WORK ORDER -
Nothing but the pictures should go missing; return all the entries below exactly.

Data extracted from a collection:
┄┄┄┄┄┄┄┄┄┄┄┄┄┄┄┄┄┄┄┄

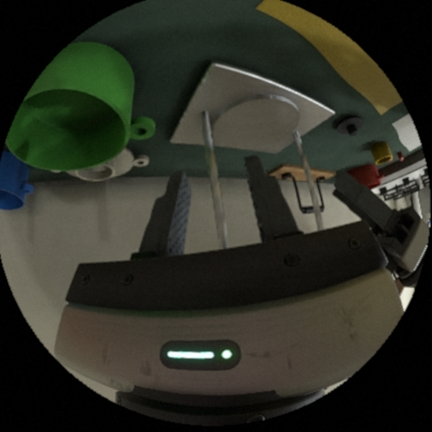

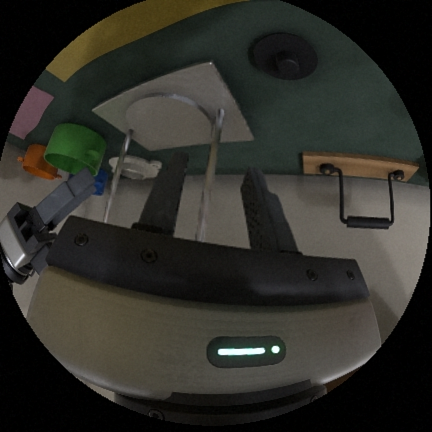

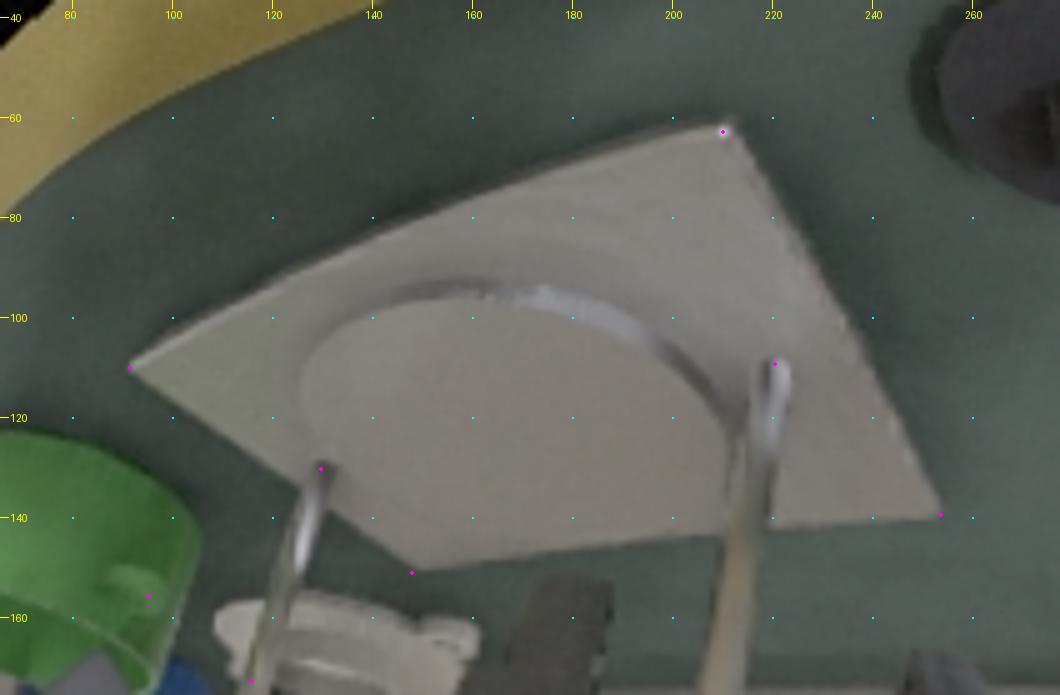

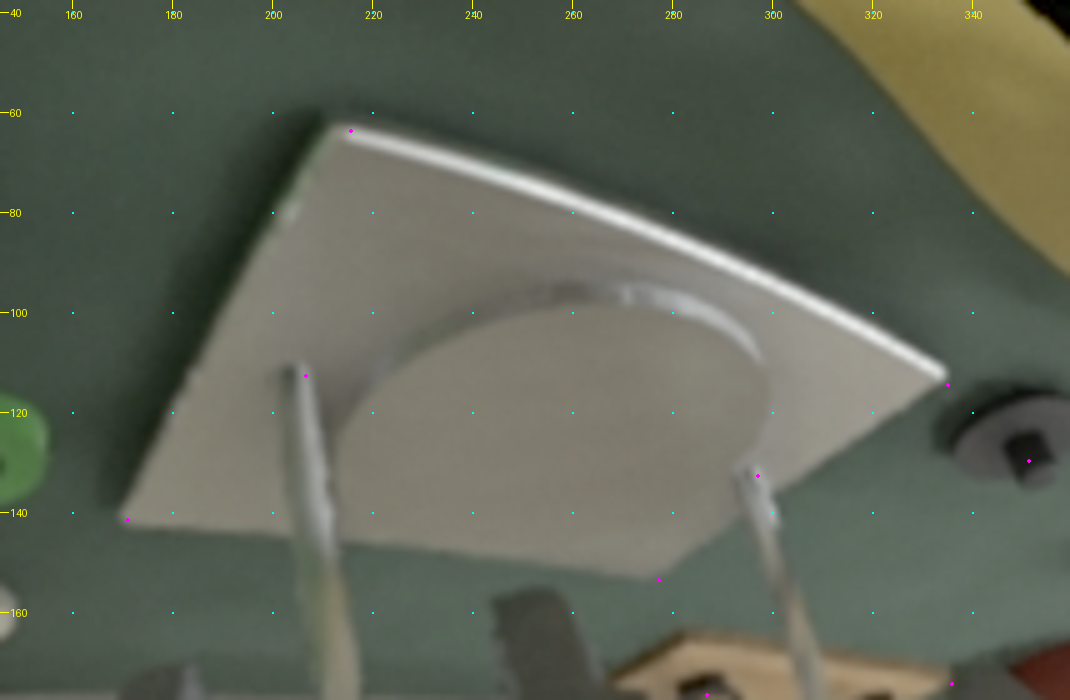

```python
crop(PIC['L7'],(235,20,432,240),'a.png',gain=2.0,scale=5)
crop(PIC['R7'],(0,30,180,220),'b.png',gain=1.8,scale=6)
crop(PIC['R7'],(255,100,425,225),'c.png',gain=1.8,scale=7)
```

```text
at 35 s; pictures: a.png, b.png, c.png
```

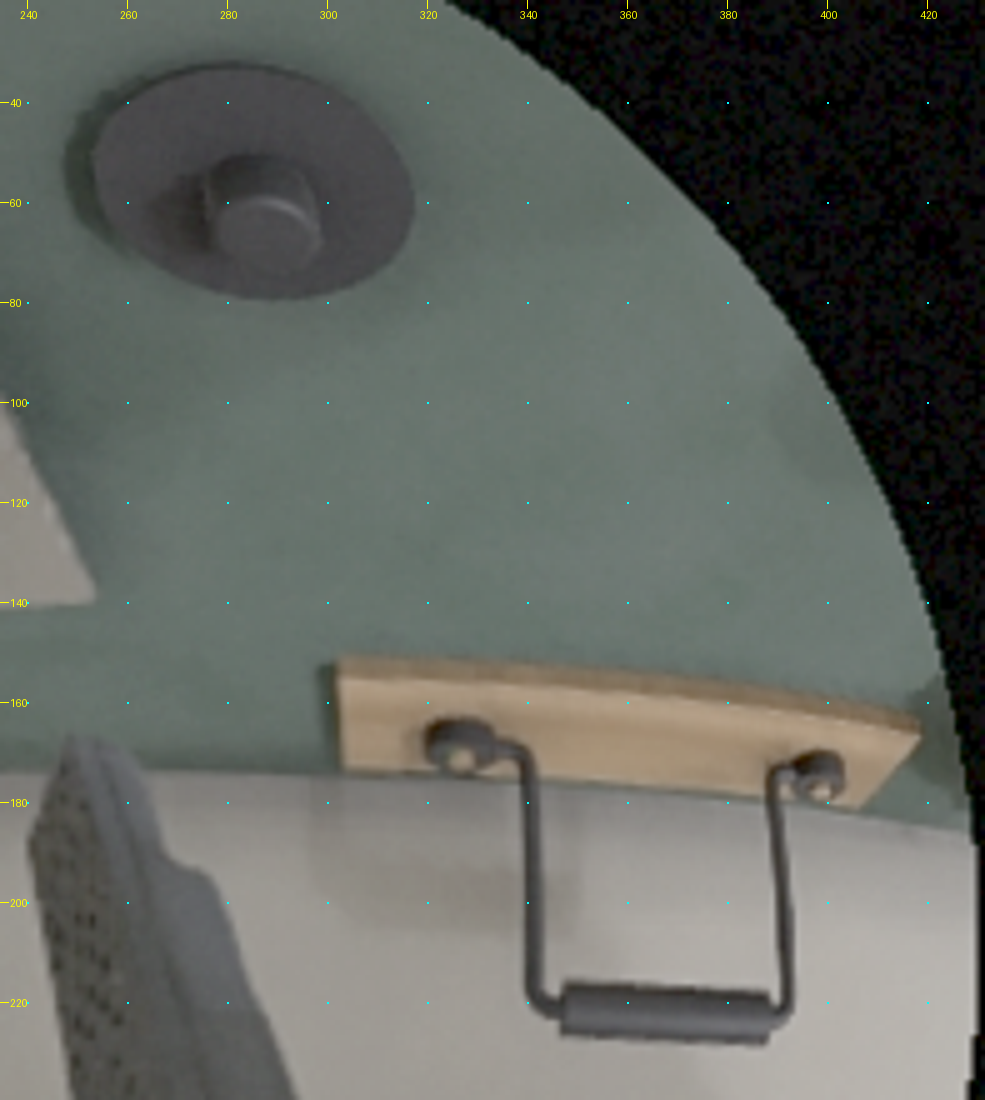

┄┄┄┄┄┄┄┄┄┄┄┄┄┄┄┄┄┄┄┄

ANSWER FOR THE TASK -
```python
crop(PIC['L7'],(235,20,432,240),'a.png',gain=2.0,scale=5)
crop(PIC['R7'],(0,30,180,220),'b.png',gain=1.8,scale=6)
crop(PIC['R7'],(255,100,425,225),'c.png',gain=1.8,scale=7)
```

```text
at 35 s; pictures: a.png, b.png, c.png
```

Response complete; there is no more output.